Adam Yates sigue liderando la general con seis segundos de ventaja sobre su compañero Tadej Pogacar

Jasper Philipsen celebra su triunfo al sprint en la tercera etapa del Tour de Francia.
Jasper Philipsen celebra su triunfo al sprint en la tercera etapa del Tour de Francia.STEPHANE MAHE (REUTERS)
Carlos Arribas

A Héctor Abad, seguramente, le gustaría como otros años estar en el Tour, contando con sus palabras únicas, la esperanza, la fe, la resurrección de Egan Bernal, que rozó la muerte hace año y medio y ahora roza, en las montañas del País Vasco, a los mejores ciclistas del mundo, que se pegan. El alma del escritor de Medellín, tan marcada desde niño por la violencia, está, sin embargo, lejos. Mientras el cuerpo se recupera del bombardeo ruso que le alcanzó cuando cenaba en Kramatorsk, Ucrania, su espíritu lucha por superar el momento, y el dolor se agudiza al saber que ha muerto, como temía, Victoria Amelina, la colega escritora con la que conversaba en aquel momento en el que las bombas interrumpieron la vida.

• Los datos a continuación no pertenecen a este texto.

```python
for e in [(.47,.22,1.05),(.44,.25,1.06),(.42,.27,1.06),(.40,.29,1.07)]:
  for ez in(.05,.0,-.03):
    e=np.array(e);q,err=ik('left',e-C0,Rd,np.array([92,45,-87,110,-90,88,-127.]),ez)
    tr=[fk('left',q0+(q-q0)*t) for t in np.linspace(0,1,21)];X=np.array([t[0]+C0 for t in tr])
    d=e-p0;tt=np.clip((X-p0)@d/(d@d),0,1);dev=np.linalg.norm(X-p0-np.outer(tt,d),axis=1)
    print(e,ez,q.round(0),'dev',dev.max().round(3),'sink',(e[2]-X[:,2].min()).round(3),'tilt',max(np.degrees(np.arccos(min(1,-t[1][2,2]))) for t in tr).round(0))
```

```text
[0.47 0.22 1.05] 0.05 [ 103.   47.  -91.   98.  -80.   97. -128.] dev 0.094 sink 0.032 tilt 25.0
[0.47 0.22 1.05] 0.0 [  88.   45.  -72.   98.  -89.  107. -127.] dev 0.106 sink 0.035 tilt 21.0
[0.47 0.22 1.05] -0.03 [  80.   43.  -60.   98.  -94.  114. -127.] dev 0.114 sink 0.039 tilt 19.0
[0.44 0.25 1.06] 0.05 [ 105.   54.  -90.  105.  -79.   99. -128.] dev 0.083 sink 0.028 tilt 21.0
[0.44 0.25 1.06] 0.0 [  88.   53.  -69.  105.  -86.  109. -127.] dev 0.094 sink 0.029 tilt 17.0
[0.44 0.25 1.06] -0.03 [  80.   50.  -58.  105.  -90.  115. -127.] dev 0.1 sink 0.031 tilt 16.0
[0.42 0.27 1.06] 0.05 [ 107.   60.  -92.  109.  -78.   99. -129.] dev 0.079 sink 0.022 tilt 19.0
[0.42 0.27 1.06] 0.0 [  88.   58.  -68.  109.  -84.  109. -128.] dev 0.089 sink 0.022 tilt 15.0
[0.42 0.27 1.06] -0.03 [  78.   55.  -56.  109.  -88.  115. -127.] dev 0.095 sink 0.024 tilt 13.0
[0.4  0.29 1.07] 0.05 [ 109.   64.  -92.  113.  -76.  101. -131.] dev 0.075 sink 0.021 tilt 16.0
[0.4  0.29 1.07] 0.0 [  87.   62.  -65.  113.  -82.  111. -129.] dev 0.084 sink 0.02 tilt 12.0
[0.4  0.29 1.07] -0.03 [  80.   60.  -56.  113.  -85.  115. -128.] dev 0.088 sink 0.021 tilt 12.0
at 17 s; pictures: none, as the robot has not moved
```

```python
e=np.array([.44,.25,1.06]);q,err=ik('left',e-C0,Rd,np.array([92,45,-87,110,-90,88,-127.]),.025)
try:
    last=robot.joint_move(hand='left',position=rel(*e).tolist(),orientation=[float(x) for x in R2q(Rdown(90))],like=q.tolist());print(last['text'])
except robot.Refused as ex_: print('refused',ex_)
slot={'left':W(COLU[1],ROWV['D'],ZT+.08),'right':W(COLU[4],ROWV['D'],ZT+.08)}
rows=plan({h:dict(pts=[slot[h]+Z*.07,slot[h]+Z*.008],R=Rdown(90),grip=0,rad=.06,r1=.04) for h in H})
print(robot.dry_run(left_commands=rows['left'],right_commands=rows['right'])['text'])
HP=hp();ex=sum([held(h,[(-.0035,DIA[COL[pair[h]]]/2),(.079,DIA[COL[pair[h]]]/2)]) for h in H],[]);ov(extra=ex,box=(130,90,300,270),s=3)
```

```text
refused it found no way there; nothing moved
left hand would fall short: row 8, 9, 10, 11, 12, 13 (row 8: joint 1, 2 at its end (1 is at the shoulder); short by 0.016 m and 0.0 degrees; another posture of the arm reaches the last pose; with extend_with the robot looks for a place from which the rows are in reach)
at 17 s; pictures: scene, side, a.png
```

A casi las cinco de la tarde, lentamente abanicado por ikurriñas innumerables del pueblo vasco en fiesta, el Tour, inmerso en sus contradicciones y disputas, mínimas, tan pequeñas como las chinchetas que perturban a los ciclistas, pero tan importantes para sus protagonistas y quienes les acompañan —¿podrá Cavendish con Merckx en Bayona? No. Ganó el sprinter belga Jasper Philipsen. ¿Llegarán a las manos Van Aert y Vingegaard, tan celosos, antes de que el fenómeno belga, tan frustrado, abandone con el esperado nacimiento de su segundo hijo? Chi sa. ¿Seguirá Pogacar riéndose feliz, un niño? Seguro-- cruza la frontera por Irún y entró en Francia, tan ajeno a la guerra de Ucrania, y al dolor, como a la revuelta social de los jóvenes sin futuro que sufren la desintegración, la violencia policial, la muerte y la exclusión social en los guetos de las cités, el mundo real real en París, Marsella o Annemasse, tan aislado de todos los mundos como Zumaia, que atraviesa el pelotón dejándose acariciar los ciclistas melancólicos por el olor marino de su brisa, lo está del mar por sus acantilados Flysch, que son como un pastel de diferentes texturas, crujientes y blandas, describen los geólogos, y están rellenos de fósiles de almejas gigantes.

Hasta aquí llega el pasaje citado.